La nostra libertà di pensare non può essere esercitata al di fuori della nostra volontà di capire.


Da questo paradigma nasce Particelle, una raccolta di scritti brevi il cui nucleo di volta
in volta riguarderà filosofia, politica, attualità, arte, pamphlet del passato rivisitati in
un’ottica contemporanea. L’intento è costruire una circolarità di discussione su queste
tematiche e portarle nello spazio pubblico, qualunque esso sia.



Il pamphlet di Manlio Sgalambro, pubblicato nel gennaio 1994, che fu foriero della lunga collaborazione tra il filosofo e Franco Battiato, “Esplorabile mistero, affascinante, temibile e insondabile la vita, questo pensavo leggendo il minato pamphlet, un libro estremo, radicale, snob, che nulla concede eppure è già diventato un caso”. (la Repubblica, aprile 1994)

Introduce la nuova edizione la prefazione a tratti affettuosamente irriverente della figlia Elena Sgalambro. Il significato di Contro la musica deve essere inteso. Non è una volgare polemica che
qui si innesca ma una delicata questione metafisica. Questione che si configura relativamente all’ethos dell’ascolto.

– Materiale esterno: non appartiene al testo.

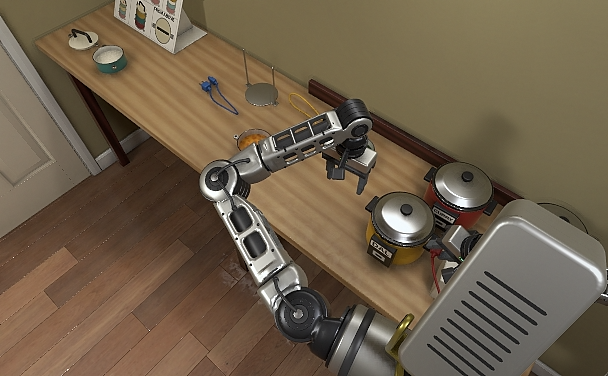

Scrive il cult-philosophe siciliano:
“Un ascolto che è senza ethos. Un ascolto subìto, dove l’ascoltatore inciampa nella musica ed è obbligato ad ascoltarla, anche quando non lo vuole (…) come quando entra in un negozio per comprare un paio di mutande e, oltre a pagare, deve pure sorbirsi un sottofondo musicale, sia esso un quartetto d’archi o una canzone da stadio.”
E ancora: “Quel che vorrei fosse chiaro è che, con la musica, da un certo punto in poi l’Occidente ha trasformato una esperienza dello spirito in un fatto di cultura. Cioè in qualche cosa di amministrabile, di pianificabile, di storicizzabile. Ma lo spirito non si lascia né amministrare né pianificare né storicizzare.”